John Houska

Personal information
- Date of birth: May 13, 1956
- Place of birth: Baltimore, Maryland, United States
- Date of death: September 7, 2020 (aged 64)
- Place of death: Baltimore, Maryland, United States
- Position: Goalkeeper

Youth career
- 1973–1976: Loyola Greyhounds

Senior career*
- Years: Team / Apps / (Gls)
- 1978–1980: Memphis Rogues / 48 / (0)
- 1979–1980: Memphis Rogues (indoor) / 12 / (0)
- 1980–1982: Cleveland Force (indoor) / 36 / (0)
- 1982–1984: St. Louis Steamers (indoor)

= John Houska =

American soccer player (1956–2020)

John Houska (May 13, 1956 - September 7, 2020) was an American soccer goalkeeper who played professionally in the North American Soccer League and Major Indoor Soccer League.

==College==
Houska attended Loyola University Maryland, where he played on the men's soccer team from 1973 to 1978. He holds the team records for saves in a season (193) and career (471).

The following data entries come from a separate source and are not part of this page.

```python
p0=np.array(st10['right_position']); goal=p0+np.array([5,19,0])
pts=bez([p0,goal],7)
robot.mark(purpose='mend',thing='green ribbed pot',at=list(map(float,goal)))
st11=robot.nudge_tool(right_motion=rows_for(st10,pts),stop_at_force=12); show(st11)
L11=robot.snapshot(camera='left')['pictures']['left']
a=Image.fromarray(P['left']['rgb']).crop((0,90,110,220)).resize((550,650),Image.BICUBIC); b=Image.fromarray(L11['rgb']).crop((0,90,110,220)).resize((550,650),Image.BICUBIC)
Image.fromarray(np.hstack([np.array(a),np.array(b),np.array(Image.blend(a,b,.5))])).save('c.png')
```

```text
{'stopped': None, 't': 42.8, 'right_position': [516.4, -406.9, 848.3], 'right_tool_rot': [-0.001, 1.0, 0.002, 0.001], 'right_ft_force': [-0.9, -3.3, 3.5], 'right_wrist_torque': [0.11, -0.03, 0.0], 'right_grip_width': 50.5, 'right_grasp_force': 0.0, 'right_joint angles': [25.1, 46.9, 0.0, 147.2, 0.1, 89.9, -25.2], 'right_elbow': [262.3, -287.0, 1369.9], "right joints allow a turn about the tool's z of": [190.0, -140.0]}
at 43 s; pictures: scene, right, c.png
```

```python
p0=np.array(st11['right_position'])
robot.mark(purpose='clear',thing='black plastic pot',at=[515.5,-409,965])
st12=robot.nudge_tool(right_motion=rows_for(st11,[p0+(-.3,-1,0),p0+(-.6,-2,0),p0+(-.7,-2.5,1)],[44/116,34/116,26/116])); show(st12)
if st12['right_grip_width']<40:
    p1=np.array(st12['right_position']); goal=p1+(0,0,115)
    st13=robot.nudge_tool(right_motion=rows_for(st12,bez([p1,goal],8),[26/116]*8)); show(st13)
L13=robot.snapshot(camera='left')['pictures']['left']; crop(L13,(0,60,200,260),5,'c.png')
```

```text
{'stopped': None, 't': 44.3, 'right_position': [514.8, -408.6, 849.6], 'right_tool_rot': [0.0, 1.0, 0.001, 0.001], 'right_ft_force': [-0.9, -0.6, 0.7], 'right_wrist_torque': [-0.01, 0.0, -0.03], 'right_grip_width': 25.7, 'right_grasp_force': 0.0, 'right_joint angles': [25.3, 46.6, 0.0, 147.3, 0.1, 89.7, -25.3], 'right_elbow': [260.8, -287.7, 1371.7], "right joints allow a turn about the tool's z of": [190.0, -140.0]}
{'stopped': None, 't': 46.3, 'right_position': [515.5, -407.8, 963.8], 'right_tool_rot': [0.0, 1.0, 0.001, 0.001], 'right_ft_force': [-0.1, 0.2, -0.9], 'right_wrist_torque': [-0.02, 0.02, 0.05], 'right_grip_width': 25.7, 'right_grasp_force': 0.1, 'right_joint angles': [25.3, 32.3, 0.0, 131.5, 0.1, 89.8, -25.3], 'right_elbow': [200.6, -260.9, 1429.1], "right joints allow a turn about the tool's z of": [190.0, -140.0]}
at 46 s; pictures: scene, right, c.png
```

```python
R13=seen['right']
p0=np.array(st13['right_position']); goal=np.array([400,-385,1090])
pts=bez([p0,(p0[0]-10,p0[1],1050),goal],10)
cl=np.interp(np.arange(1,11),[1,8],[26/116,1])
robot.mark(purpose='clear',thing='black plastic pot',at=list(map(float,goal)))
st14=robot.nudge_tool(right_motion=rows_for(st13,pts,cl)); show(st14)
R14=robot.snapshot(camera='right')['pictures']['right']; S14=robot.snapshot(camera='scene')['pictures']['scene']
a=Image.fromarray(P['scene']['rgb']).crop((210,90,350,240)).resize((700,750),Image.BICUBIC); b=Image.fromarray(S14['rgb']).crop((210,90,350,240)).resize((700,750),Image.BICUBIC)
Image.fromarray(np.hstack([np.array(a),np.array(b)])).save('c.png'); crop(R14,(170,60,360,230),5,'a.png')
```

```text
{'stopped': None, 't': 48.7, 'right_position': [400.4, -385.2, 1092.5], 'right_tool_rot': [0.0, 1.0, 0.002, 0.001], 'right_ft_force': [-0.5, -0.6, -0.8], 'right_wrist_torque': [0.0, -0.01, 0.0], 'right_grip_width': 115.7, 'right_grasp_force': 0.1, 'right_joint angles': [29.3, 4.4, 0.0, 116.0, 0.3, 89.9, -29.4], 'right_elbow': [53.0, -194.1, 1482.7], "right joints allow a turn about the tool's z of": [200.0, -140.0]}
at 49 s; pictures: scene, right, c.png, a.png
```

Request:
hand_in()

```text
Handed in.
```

When he was a junior in 1976, he served as the Greyhounds' goalkeeper when they won the NCAA Men's Division II Soccer Championship, earning him a mention in Faces in the Crowd in the December 13, 1976 issue of Sports Illustrated. He was also a 1976 Honorable Mention (third team) and 1975 Second Team All American. He was inducted into the Loyola University Maryland Athletic Hall of Fame.

==Professional==
In 1980, he signed with the Memphis Rogues of the North American Soccer League. He led the league during the 1979-1980 NASL indoor season. In the fall of 1980, he moved to the Cleveland Force of the Major Indoor Soccer League where he spent two seasons. He also played for the St. Louis Steamers from 1982 to 1984.

He was inducted into the Maryland Soccer Hall of Fame in 1999.